Inner Ankle Pain While Running: Causes, Prevention, and Treatment

Runner with red mark on inner ankle implying inner ankle pain

Running is an excellent form of exercise, but it can sometimes lead to discomfort, particularly in the form of inner ankle pain. This issue can affect both novice and experienced runners, potentially sidelining them from their favorite activity. In this blog, we'll explore the causes of inner ankle pain during and after running, as well as strategies for prevention and treatment.

Common Causes of Inner Ankle Pain

Runners may experience inner ankle pain due to several conditions and factors. We will list the most common causes for inner ankle pain while running.

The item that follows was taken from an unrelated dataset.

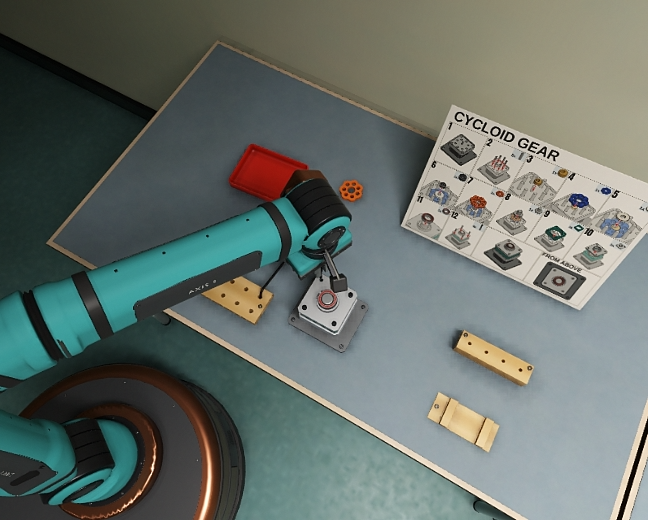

Posterior tibial tendonitis

Posterior tibial tendonitis is a common culprit, occurring when the tendon supporting the arch of your foot becomes inflamed. This condition often results from overuse, improper running technique, or weak stabilizing muscles in the ankle and calf. Runners with flat feet are particularly susceptible to this issue.

Tarsal tunnel syndrome

Another potential cause is tarsal tunnel syndrome, which is similar to carpal tunnel syndrome in the wrist. This condition involves compression of the tibial nerve as it passes through the ankle the tarsal tunnel on the inside of the ankle, leading to pain, tingling and numbness in the inner ankle and foot.

Medial ankle sprains

Medial ankle sprains are less common than lateral ankle sprains but occur especially in runners who overpronate. These sprains happen when the ankle is turned outward, stressing the ligaments and resulting in pain, swelling and instability.

Other factors

Weak muscles and poor foot mechanics can also contribute to inner ankle pain. weakness in the ankle stabilizers and calf muscles may lead to compensatory patterns and overuse injuries. Poor foot mechanics such as flat feet or overpronation can exacerbate these issues, leading to inner ankle pain.

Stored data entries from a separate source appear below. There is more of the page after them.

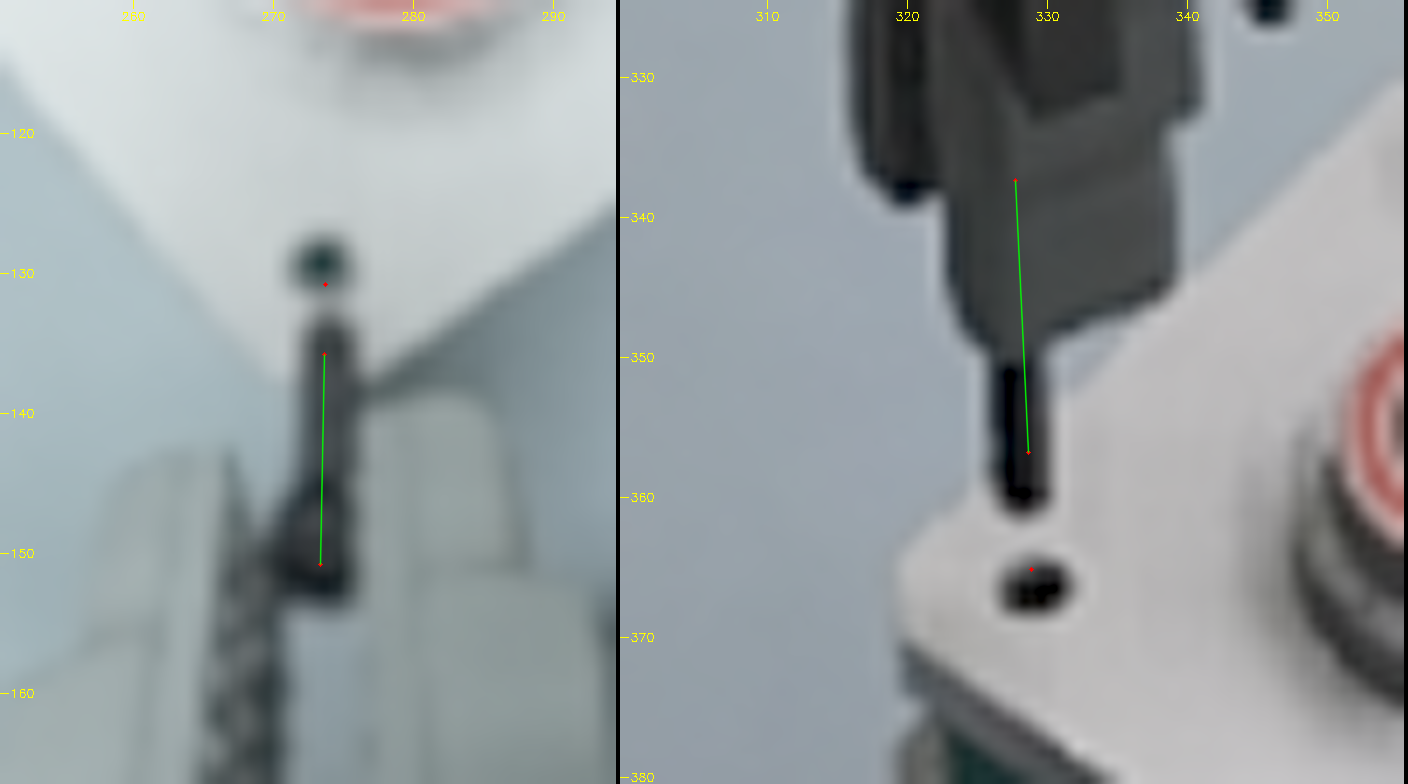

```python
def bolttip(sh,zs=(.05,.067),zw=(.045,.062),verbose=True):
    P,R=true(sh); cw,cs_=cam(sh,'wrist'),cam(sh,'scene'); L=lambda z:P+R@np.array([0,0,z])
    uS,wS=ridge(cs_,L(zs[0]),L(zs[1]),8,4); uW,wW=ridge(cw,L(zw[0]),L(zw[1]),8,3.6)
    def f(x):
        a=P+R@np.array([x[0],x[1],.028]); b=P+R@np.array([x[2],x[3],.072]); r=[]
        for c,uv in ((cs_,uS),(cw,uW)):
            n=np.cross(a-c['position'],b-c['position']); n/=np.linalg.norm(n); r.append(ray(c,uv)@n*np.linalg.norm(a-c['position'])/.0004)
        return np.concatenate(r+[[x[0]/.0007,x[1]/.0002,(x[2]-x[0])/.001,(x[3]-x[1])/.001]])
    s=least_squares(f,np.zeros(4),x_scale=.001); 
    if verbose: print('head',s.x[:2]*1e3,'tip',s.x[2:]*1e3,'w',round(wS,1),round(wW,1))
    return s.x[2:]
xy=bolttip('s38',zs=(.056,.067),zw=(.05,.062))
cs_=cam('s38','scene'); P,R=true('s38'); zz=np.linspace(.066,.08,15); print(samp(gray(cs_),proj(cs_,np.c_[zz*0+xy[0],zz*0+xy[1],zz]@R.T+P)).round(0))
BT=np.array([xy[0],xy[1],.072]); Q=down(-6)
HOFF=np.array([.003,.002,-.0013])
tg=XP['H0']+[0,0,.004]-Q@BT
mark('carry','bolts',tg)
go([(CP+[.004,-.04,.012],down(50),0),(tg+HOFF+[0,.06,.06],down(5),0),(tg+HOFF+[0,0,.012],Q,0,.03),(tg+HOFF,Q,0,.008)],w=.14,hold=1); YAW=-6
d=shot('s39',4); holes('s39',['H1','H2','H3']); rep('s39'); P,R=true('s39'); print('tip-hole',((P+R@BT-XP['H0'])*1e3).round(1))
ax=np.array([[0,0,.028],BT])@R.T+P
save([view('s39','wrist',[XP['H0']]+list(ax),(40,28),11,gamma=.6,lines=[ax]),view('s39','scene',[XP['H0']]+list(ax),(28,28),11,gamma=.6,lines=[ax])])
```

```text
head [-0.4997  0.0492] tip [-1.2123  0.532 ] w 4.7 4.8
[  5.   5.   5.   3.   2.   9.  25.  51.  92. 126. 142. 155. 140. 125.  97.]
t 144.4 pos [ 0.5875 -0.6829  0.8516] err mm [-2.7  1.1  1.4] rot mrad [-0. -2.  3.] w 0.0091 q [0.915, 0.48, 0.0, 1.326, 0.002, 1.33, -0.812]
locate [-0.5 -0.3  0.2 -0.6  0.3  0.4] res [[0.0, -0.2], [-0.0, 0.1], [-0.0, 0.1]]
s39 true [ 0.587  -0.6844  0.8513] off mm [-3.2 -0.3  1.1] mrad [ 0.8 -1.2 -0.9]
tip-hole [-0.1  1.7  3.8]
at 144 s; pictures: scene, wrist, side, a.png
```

Improper footwear is another significant factor. Wearing worn-out or unsuitable running shoes can increase strain on the ankle and foot, potentially causing pain and injury. Shoes that lack adequate support or have lost their cushioning are particularly problematic.

Other conditions that may cause inner ankle pain include subtalar joint arthritis, flexor hallucis tendonitis, and ankle synovitis. These conditions involve inflammation or degeneration of various structures within the ankle, leading to pain and discomfort.

Prevention strategies

To prevent inner ankle pain, it’s crucial to wear proper footwear. Ensure your running shoes provide adequate support and are appropriate for your foot type and running style. Wear shoes that offer sufficient stability and cushioning to help absorb impact forces and reduce strain on your ankles.

Gradual training progression is also essential. Avoid increasing your mileage or intensity too quickly. Follow the 10% rule: don’t increase your weekly mileage by more than 10% at a time. This gradual build-up allows your body to adapt and reduces the risk of overuse injuries.

Incorporating strengthening exercises into your routine can significantly improve ankle stability and reduce the risk of injury. Focus on exercises that target the muscles supporting the ankle, such as calf raises and ankle inversions/eversions.

If you’re unsure about your running technique and your foot type, consider undergoing a biomechanical analysis to evaluate your running technique and make necessary adjustments to reduce stress on the inner ankle. When possible, run on even surfaces to minimize the risk of ankle sprains and uneven stress distribution. If you must run on uneven terrain, pay extra attention to your foot placement and running form.

Above all else, listen to your body. If you start to feel pain or discomfort in your inner ankle, reduce your running volume and allow for adequate rest. Pushing through pain can lead to more serious injuries.

Treatment Options

If you’re experiencing inner ankle pain, there are several home treatments you can try before seeking medical attention:

  1. The RICE Method: Rest, Ice, Compression, and Elevation can help manage pain and swelling in the acute phase.
  2. Over the counter pain relievers and anti-inflammatory medications like topical pain relievers can help manage symptoms, but consult a healthcare professional if the pain persists.
  3. Physical Therapy: A physical therapist can provide targeted exercises and manual therapy to address underlying issues and help strengthen the posterior tibial tendon, calf muscles and ankle stabilizers.
  4. Orthotic Devices: Custom or over-the-counter orthotics can provide additional support and correct biomechanical issues.
  5. Activity modification: reduce running duration and intensity, and consider a change in running shoes to ones that provide better support.

When to seek medical attention

While some inner ankle pain may resolve with home care, it's important to consult a healthcare professional if:

  • Pain persists for more than a week despite rest and home treatment. Persistent pain can indicate a more serious condition that requires professional evaluation and treatment.
  • You experience sudden acute pain, significant swelling, or difficulty walking or bearing weight on the affected ankle.


Inner ankle pain can be a frustrating obstacle for runners, but with proper understanding and management, it doesn't have to derail your running goals. By identifying the cause of your pain, implementing preventive measures, and seeking appropriate treatment when necessary, you can get back on track and enjoy pain-free running. Remember, listening to your body and addressing pain promptly is key to maintaining your long-term running health.